The Litigation Funding conundrum

CJC Report on Litigation Funding 2025

Commercial disputes06.06.20257 mins read

Key takeaways

PACCAR Reversal and LFA Clarification Proposed

Legislation to confirm LFAs are not DBAs and allow percentage-based returns.

Light-Touch Regulation Recommended for Funders

Includes transparency, capital adequacy, AML compliance, and dispute resolution.

Hybrid Fee Arrangements and Collective Redress Backed

Reforms aim to expand access to justice and modernise funding models.

The Civil Justice Council (“CJC”) has recently published its final report on Litigation Funding (Report).

The Report was commissioned following the Supreme Court PACCAR decision. In PACCAR the Supreme Court held that litigation funding agreements (LFAs) where the funder is to receive a % of the damages should be properly classified as agreements falling within the statutory definition of damages-based agreements (DBAs). As such, LFAs were required to satisfy the statutory conditions for DBAs under the DBA Regulations 2013 failing which they would be unenforceable. Many LFAs in existence at the time were non-compliant with the DBA Regulations 2013 and were therefore unenforceable. Since then there have been calls for legislation to regulate the issue which came close to being implemented but which timed out as a result of the 2024 General Election. The current Government has decided to await the out come of the CJC report before taking further action. 

CJC Recommendations

The Report includes 58 recommendations in total. The main ones are:

  1. Clarification LFAs not DBAs - The PACCAR decision should be reversed by legislation that makes clear that the provision of litigation funding pursuant to LFAs does not amount to the provision of claims management services such that compliance with the DBA Regulations 2013 is not required and that LFAs can include arrangements where the funder’s return is calculated by reference to the funded party’s damages or settlement or by multiplier.

  2. Regulation of LFAs - LFAs and how funding is provided should be regulated by the Lord Chancellor and the Ministry of Justice rather than the Financial Conduct Authority. It is recommended that a “light-touch” approach to regulation is adopted. Such regulation to include:

    1. Control of Litigation - a codification of the prohibition on litigation funders from, directly or indirectly, controlling funded litigation, including settlement proceedings.

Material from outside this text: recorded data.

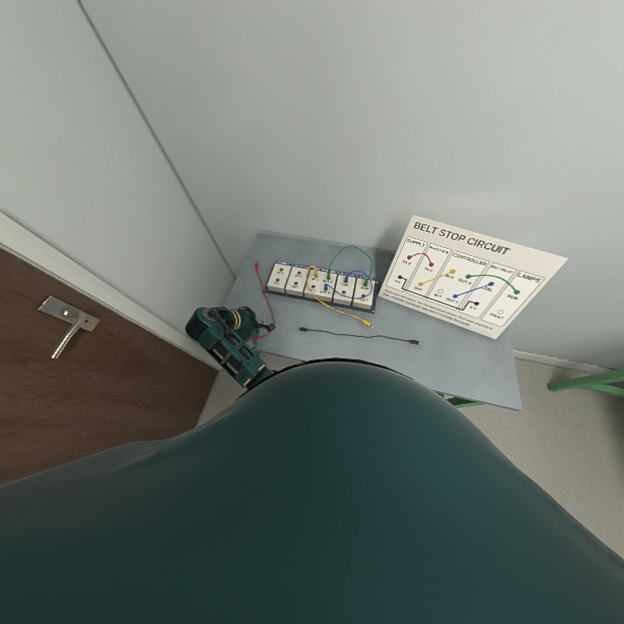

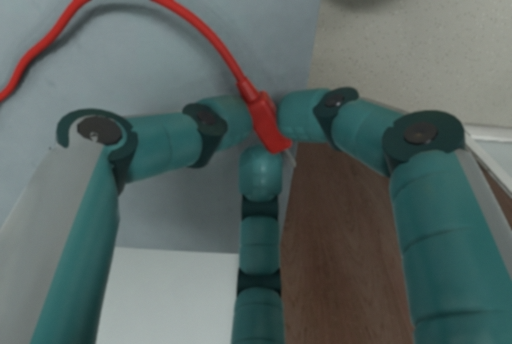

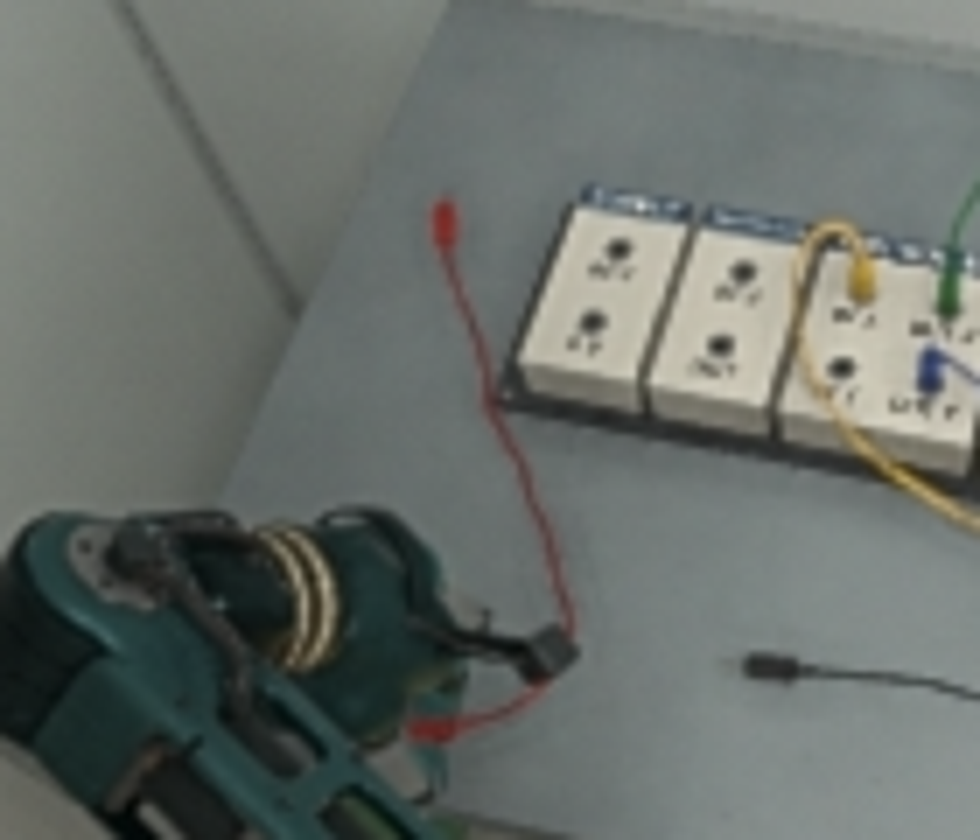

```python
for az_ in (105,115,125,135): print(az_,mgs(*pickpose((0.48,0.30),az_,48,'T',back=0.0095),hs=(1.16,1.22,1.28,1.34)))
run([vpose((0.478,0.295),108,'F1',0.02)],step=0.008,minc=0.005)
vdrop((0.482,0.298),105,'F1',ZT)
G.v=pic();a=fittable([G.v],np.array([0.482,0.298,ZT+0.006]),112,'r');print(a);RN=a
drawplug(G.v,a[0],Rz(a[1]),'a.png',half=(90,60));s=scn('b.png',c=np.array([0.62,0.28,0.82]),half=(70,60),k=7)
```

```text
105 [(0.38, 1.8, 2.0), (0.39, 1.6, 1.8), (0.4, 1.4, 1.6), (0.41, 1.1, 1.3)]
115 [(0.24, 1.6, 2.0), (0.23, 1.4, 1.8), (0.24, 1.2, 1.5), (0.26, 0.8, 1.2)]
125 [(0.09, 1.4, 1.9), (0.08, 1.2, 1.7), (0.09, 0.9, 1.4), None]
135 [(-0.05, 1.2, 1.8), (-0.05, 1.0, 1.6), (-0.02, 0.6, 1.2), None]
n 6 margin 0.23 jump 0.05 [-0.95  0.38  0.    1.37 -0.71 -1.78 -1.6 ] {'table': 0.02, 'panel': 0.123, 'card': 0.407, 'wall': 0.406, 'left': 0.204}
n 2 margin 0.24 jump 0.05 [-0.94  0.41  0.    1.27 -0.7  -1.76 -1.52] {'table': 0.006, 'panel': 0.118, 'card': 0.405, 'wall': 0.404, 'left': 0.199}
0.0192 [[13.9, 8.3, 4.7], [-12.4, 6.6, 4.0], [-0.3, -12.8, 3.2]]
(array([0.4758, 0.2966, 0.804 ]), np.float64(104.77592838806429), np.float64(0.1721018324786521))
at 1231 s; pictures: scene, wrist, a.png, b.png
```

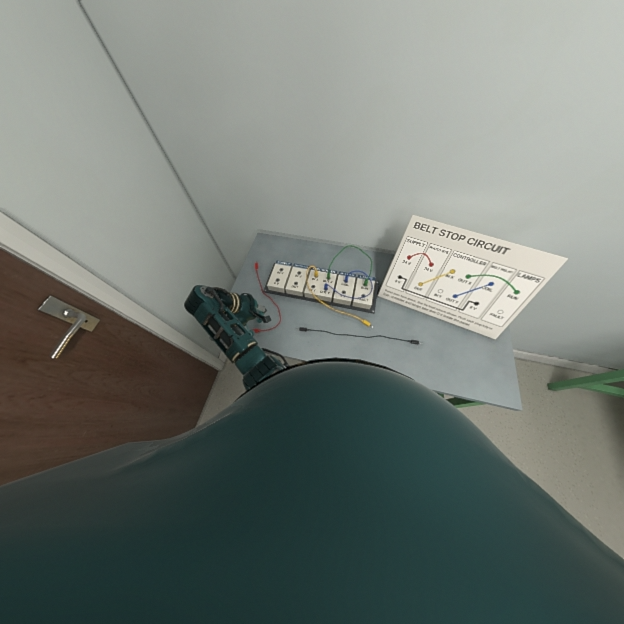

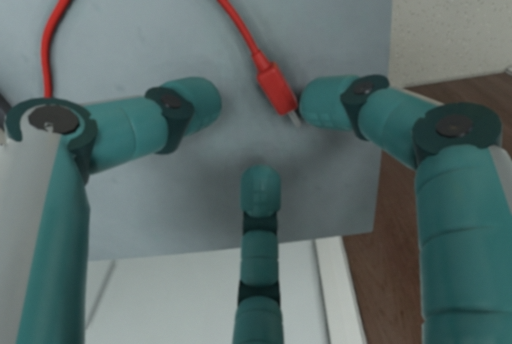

    2. Transparency – early disclosure of litigation funding, the name of the litigation funder and the ultimate source of the funding to the court/other parties.

    3. LFA Terms not disclosable – the terms of LFAs should not generally be subject to disclosure.

    4. Standard terms for LFAs - standard terms for LFAs should be developed and implemented, to introduce clarity into the market and improve consumer protection.

    5. Capital adequacy – all litigation funders will be required to maintain a level of capital adequacy to enable financial obligations to the met.

    6. Dispute Resolution - An independent, binding dispute resolution process to resolve disputes between litigation funders and funded parties should be established. The process should make provision for the promotion of the consensual resolution of such disputes. The cost of the dispute resolution process to be borne by the funder.

    7. Anti-money Laundering - Anti-money laundering regulation should be applied to litigation funders.

    8. Costs & Recoverability – there is to be no cap on funders’ returns and the Arkin Cap which limits funder’s liability for adverse costs to the sums advanced in the litigation should be codified. Litigation Funding costs should only be recoverable in litigation in exceptional circumstances. There should be no presumption of security for costs to be ordered against the litigation funder or funded party. Security for costs will not be available against a litigation funder or funded party where the funder has complied with regulatory requirements concerning capital adequacy, and they have in place a suitable and adequate ATE insurance policy with effective anti avoidance endorsements.

  3. CFA/DBA Reform – a single regulatory regime for contingency fees is proposed. Importantly, it is recommended that hybrid arrangements for both CFAs ad DBAs are confirmed as lawful, while DBAs should be permitted in opt-out collective proceedings in the Competition Appeal Tribunal.

  4. Small Claims redress scheme - The Report recognises the need for additional regulation of funding arrangements in consumer disputes. On the issue of low value/small claims or small mass or collective claims it was recommended that alternative means to secure access to justice for such claims via regulatory redress schemes and a class proceedings fund to provide an effective alternative and complement to collective proceedings before the courts. 

What next?

The CJC have recommended a “twin-track” approach with the immediate introduction of legislation to reverse PACCAR followed by separate legislation for the other reforms. This will most certainly be welcomed by Litigation Funders. The proposed move from the current self-regulation of litigation funding to a regulated system seems inevitable. Interestingly, it is recommended that the reversing of PACCAR be done both prospectively and retrospectively although some commentators have indicated that retrospective effect is unlikely to be implemented. The recommendation that hybrid DBAs are permissible will be welcomed which will allow for much greater uptake. The report is directed to the Ministry of Justice, so, the immediate next steps are to wait for the Ministry of Justice’s formal response which will detail what aspects of the report are to be implemented and timings. 

We will continue to monitor and update on developments over the coming months.